Поверхностно образованный, самовлюбленный Самоум рассказывает о своих успехах в распрях с соседями, Любомудровой и Болвановым, говорит о том, что посадил помещиком в волость Самоволку некоего Пустомыслова, что присвоил себе зависевшие от Болванова пустоши Быковку и Конникову и т. д. Жалуется, что довести Болванова «до мату» ему помешало то, что «проклятой враг Чудовин, мой крестьянин, взбунтовавшись против меня, взбунтовал мои волости».
Чем больше всматриваешься в образ Самоума и вдумываешься в его «славные действия», тем яснее становится, что в данном персонаже М. М. Щербатов изобразил Екатерину и ее внешнюю и внутреннюю политику, а в Размысле, очевидно, — Павла Петровича, наследника престола. В самом деле, Любомудрова, с которой, по словам Самоума, отец его был во вражде «за искреннего своего друга Оптима, и обои они великое дело против Любомудровой производили», — это Фридрих II Прусский (первоначально она была в рукописи названа «Захватеей», по-видимому, как намек на воинственные занятия германского монарха), «отец» Самоума — Елизавета Петровна, а Оптим — это Мария- Терезия, императрица австрийская. «Великое дело», которое «отец» и Оптим «производили» против Любомудровой, — Семилетняя война. Дальше упоминается сын Оптима, с которым, равно как и с Любомудровой, была поделена часть волости Самоволки; сын Оптима — Иосиф II, император австрийский.

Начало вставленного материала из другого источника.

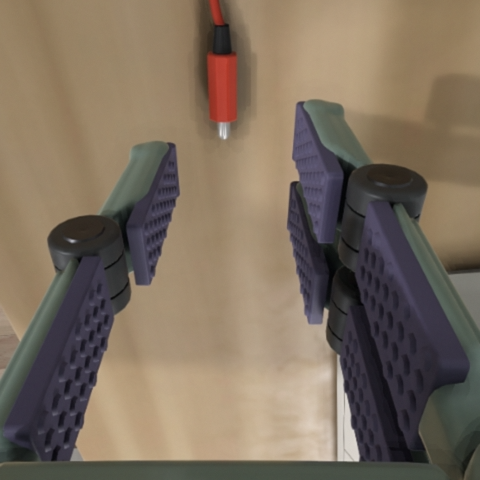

Болванов — это Турция, волость Самоволка — Польша, друг Самоума, Пустомыслов, — Станислав Понятовский, пустошки Быковка и Конникова — Крым и Новороссия, «проклятой враг Чудовин, мой крестьянин» — несомненно Пугачев.

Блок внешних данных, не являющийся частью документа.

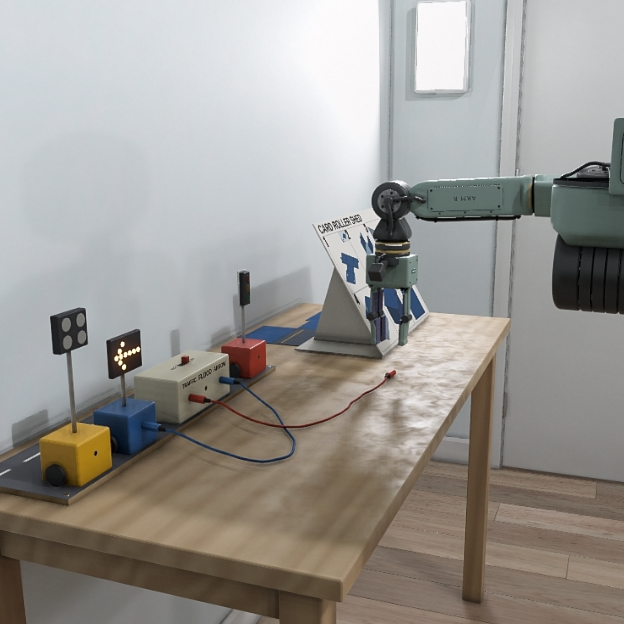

В особенности интересно в изложении Щербатова то место, где рассказывается о судьбе Петра III.
«Брат мой, а твой дядя же, — говорит Самоум Размыслу, — дурак, которой по праву старшинства имел малое время правление деревень родительских и которого я, яко безумного, отрешил от наследства, посадил его в заключение, где он вскоре, Бог знает как, умер, для того, что ему долго жить нельзя было, помирился было <с Любомудровой>, но мир их был не кончен, а я окончил и Оптима оставил одного, отчего и он был принужден помириться».
Приведенные отрывки из «Умного разговора» показывают, как Щербатов последовательно и резко критически освещал в этом произведении деятельность Екатерины. Еще решительнее в этом отношении реплики Размысла, в которых политика Екатерины характеризуется как неосновательная и продиктованная одним только тщеславием; вот два примера таких оценок.

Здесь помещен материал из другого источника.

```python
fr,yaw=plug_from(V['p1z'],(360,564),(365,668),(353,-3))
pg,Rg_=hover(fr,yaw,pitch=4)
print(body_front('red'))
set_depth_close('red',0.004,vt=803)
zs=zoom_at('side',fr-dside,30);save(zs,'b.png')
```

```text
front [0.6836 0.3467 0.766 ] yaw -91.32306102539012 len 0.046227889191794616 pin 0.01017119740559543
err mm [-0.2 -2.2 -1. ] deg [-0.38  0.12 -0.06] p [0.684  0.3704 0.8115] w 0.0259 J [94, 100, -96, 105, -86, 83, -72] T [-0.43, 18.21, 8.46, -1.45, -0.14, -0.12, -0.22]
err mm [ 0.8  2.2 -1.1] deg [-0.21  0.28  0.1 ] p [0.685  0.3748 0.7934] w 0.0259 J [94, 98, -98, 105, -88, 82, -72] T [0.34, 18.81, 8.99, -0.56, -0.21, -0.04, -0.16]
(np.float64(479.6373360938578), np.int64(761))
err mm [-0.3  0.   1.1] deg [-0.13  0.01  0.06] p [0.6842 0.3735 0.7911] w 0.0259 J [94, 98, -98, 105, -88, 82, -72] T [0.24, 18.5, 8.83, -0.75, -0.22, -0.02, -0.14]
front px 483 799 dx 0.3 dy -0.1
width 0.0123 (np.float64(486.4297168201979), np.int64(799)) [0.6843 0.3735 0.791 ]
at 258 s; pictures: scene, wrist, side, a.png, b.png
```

«Что вы умны, в этом сомнения нет, но что касается до славы, то я худо ли иль хорошо учился, но мне сказывали, что слава зависит, чтобы помещику стараться сыскивать выгоды и благоденствия своим крестьянам… А во всем сем деле, простите мне, а кажется, что крестьяне ваши от сей тяжбы неблагополучны стали, а претерпели, что более вы убытка от нее, нежели прибыли получили; что приобрели тщетное название и что плавание по пруду без лодок вам пользы не принесет».
По поводу присоединения Крыма и Новороссии Размысл замечает: «Конечно, сия уступка Болванова показывает к вам его снисхождение, но правоты вашей не показывает, ибо что на миру сказано, то, казалось, должно быть свято».
«Умный разговор» не был кончен Щербатовым, рукопись обрывается на словах Самоума, в которых тот обещает рассказать о состоянии пустоши Быковки, то есть Крыма. По-видимому, диалог Щербатова и был написан вскоре после присоединения Крыма, то есть в 1783 или в начале 1784 года.
Такое произведение не могло, конечно, быть напечатано и предназначалось, очевидно, для распространения в рукописной форме и только среди единомышленников. Тем не менее «Умный разговор» представляет значительный интерес — и как свидетельство крайне отрицательного отношения определенной части русского общества к внешней политике Екатерины, к ее личности, к ее самовлюбленности и саморекламированию, и как документ, говорящий о том, что сатира в драматической форме была в 1780-е годы признана удобным средством для выражения политических воззрений, впрочем, понятных только тем, кто умеет читать «третьим манером».
Источники текста:
М. М. Щербатов. «Неизданные сочинения», Соцэкгиз, ГИМ, [М.], 1935 г. С. 159—164.
Журнал "Русская литература, № 3, 1966 г. C. 76 — 81.